Search Now

Recommendations

Tuesday, January 08, 2008

A late rally at US Markets


Market ends mixed after whipsaw trading as Nasdaq continues to be in the red

US stock market witnessed volatile trading today and all the three indices were about to finish in the red, if not for the last fifteen minutes of trading. In the last few minutes, Dow and S&P 500 were pushed into the green. Nasdaq continued with its losing streak and the index ended in the red for the seventh consecutive day. Investors seemed to remain confused about the country’s current economic outlook.

IBM weighed heavily on the technology stocks after UBS Securities downgraded the stock citing that the company’s hardware and services sales could be pressured because IBM has the largest financial services exposure in the sector.

The Dow Jones industrial Average ended the day with a gain of 27.3 points at 12,827.5. The Nasdaq Composite Index, finished lower by 5.19 points at 2,499. S&P 500 finished higher by 4.55 points at 1,416.18.

Twenty-one out of thirty Dow stocks ended in the green today. Altria and Mc Donalds led the team of Dow winners while IBM and Alcoa led the team of Dow laggards.

Stocks today opened modestly higher today though there was no specific economic news for the day. But at the end, Technology, Industrials, Energy, and Materials - all sectors posted losses.

Mc Donalds shares closed up 1.7%, following a report that the fast-food chain would compete with Starbucks by opening coffee bars offering cappuccinos and lattes. Starbucks shares too ended almost 2% higher.

ICICI Bank and HDFC Bank ADRs end considerably higher

Among other major events of the day, President Bush today spoke about the economy. He noted that the housing slump and high energy prices are among today's challenges. He also said he is determined to make sure taxes stay low. His comments did not have any dramatic effects on the stock market.

Indian ADRs ended mixed today. But ICICI Bank and HDFC Bank ADRs ended very strong today. Both ADRs closed higher by 9.8% and 6.5% respectively. They were followed by Tata Motors whose ADr closed by higher by 3.5%.

Crude prices continued to be affected by recession fears. Crude prices dropped more than $2 today after a US report came up with much below-expected job data on last Friday. The same raised concern of a recession that would curb energy demand. Forecasts of higher-than-normal temperatures through 20 January in the Northeast part of USA also pressured prices.

Crude-oil futures for light sweet crude for February delivery closed at $95.89/barrel (lower by $2.82/barrel or 2.9%) on the New York Mercantile Exchange. Earlier, the contract hit an intraday low of $94.55. Prices are 69% higher on a yearly basis.

More than 1.7 billion shares traded hands on the New York Stock Exchange, where advancing stocks outpaced those declining 9 to 7. On the Nasdaq, volume neared 2.6 billion, and declining stocks edged just ahead of those advancing.

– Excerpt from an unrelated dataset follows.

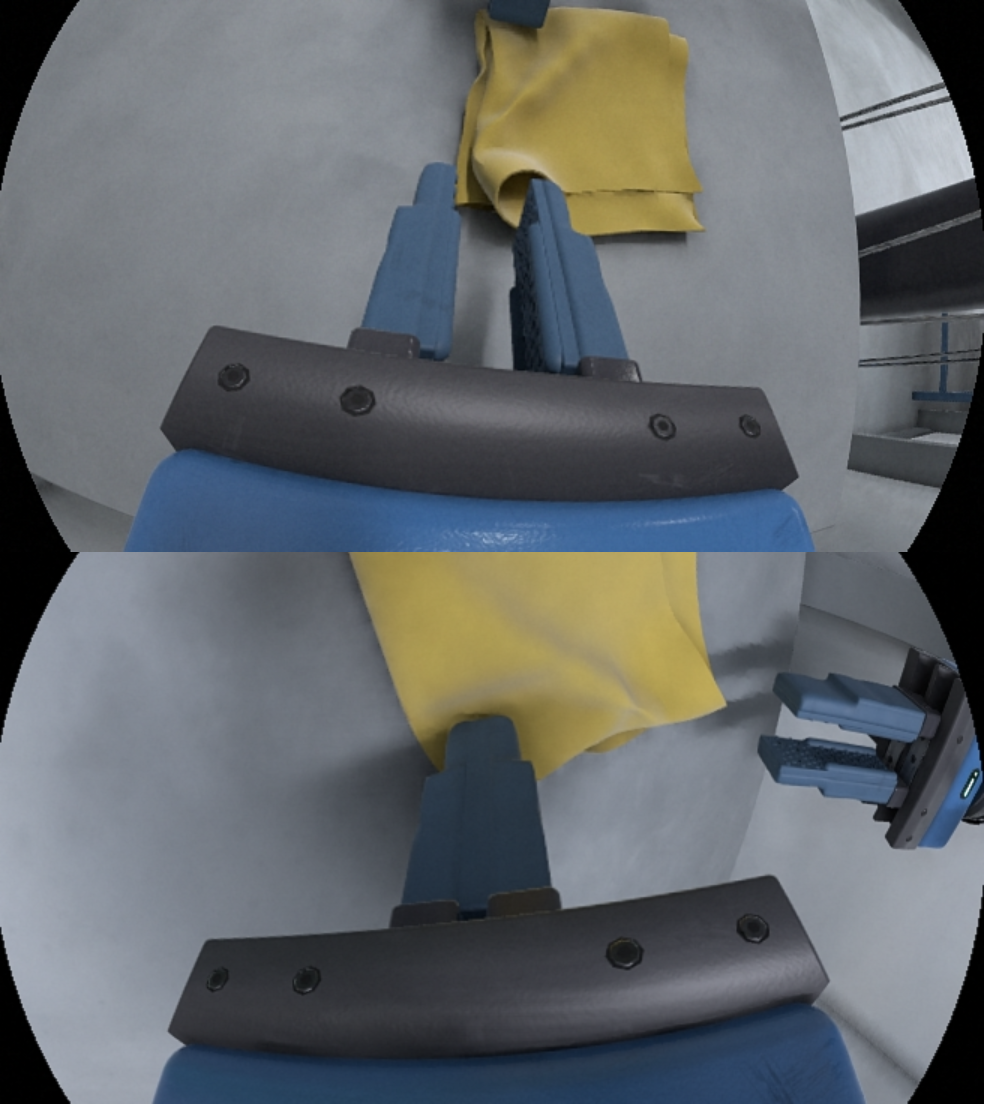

Tomorrow will be another day when investors will focuss on the economic reports to set the tone of trading. The monthly reading of Pending Home Sales will be announced by the National Association of Realtors in the morning providing market with the latest gauge in housing demand. In the afternoon, November's consumer credit data is scheduled for release which is indicative of consumer finances and consumer health.